10 Hours and 50 minutes.

'The plane is going to be late leaving'. Remarkable insight. We have sat on the tarmac for 50 minutes. Grey skies through the window and matching - at precise Pantone levels - grey overhead baggage bins complete a dazzlingly grey picture. Perfect.

12 Hours and 4 minutes.

Been up 12 hours and now really reflective. Sitting on this plane bound yet curiously not bound for Miami.

The announcement, surely shocking everyone aboard with its novelty, is that air traffic congestion at this time of day suggests a further delay of 20 minutes. That makes me feel much more at home. Grounded even. Please fasten your seat belts.

13 Hours.

Been up 35 hours now and the amazing news from the still stationary plane is there is what's known as a 'discrepancy'. This means that the bags don't tally with the manifest. That means somebody can't count. It also means that somebody wasn't really focused on world class service and attention to a true 360 Degree Customer Centric Service framework sitting atop an operationally efficient service model.

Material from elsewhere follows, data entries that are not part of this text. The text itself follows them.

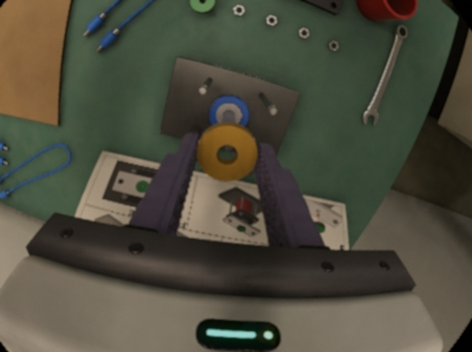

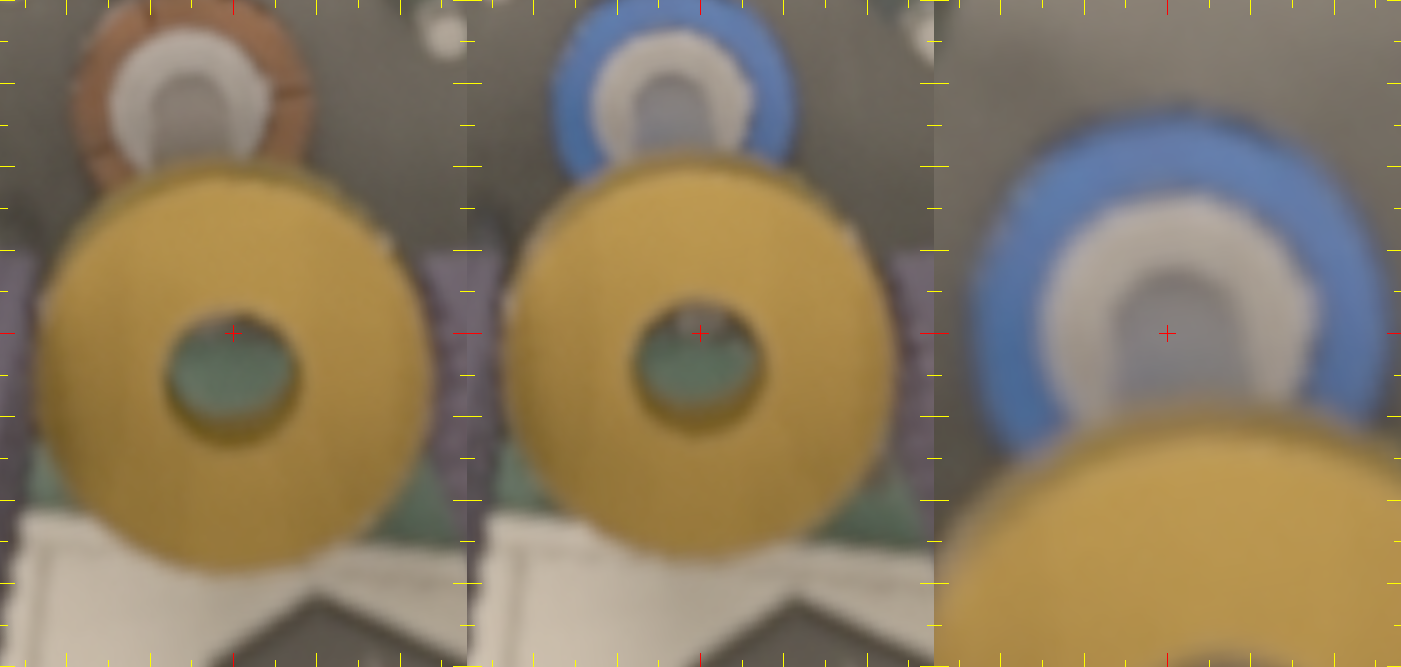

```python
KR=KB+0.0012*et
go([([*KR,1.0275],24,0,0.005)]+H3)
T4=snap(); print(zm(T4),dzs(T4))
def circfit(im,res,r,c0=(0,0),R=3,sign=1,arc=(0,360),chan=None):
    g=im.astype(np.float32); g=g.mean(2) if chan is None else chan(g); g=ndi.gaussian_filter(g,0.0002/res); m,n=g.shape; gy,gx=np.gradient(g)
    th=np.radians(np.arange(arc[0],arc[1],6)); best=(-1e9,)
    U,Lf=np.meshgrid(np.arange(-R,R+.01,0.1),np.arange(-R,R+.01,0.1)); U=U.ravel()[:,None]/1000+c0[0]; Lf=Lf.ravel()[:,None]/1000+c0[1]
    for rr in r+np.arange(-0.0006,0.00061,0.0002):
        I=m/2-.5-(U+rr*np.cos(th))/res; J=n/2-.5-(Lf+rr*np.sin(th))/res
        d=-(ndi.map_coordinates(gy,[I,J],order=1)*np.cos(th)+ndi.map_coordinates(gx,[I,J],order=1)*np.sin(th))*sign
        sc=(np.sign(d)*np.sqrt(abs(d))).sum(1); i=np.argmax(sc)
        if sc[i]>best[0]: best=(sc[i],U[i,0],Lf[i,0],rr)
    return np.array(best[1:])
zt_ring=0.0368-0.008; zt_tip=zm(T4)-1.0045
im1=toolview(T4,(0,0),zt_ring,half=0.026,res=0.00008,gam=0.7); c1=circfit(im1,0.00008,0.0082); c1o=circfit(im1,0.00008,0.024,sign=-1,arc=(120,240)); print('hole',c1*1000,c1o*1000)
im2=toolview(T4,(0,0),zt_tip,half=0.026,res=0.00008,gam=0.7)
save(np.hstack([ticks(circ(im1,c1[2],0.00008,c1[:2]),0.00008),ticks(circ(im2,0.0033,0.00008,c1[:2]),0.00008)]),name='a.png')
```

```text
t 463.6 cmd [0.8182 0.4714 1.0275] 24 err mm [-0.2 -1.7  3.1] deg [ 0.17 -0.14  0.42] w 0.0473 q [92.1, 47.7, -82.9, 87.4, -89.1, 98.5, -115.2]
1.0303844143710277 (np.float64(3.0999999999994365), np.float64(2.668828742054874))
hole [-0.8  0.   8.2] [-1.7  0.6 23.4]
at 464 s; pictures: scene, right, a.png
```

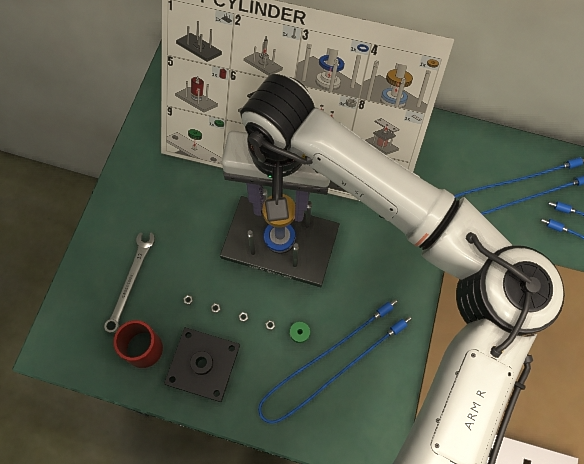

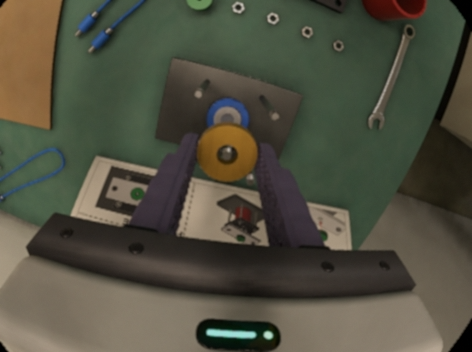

Simply put that also means around 300 people, paying through their genitals, have to put their whole life on hold and alter their entire futures and those of their immediate relations. But of course the real thrill of this piece of news is that as soon as they have worked it through we will be on our way. I hadn't thought that bit through. Please re-fasten your seat belts.

130 hours.

We are pushing back. I am now pushing back. Everyone is. We are now bolting some 3 hours after the Gate 22 has closed. I can hear birds singing. Please fasten your seat belts. It fills my heart with rare passion and momentary - let's say fleeting delight. We have now been on board so long they have had to play the safety video again for those who had forgotten it. Please fasten your seat belts.

1543 hours.

Taxiing has never been so much fun. It's impossibly exciting. Tarmac is a great concept. Think about a world without Tarmac. I wonder what is the strategic roadmap for Tarmac. I have for hours. Tell me what you think.

3045 hours.

'Crew please be seated for take off'. I unfasten and get up. Just to see what will happen.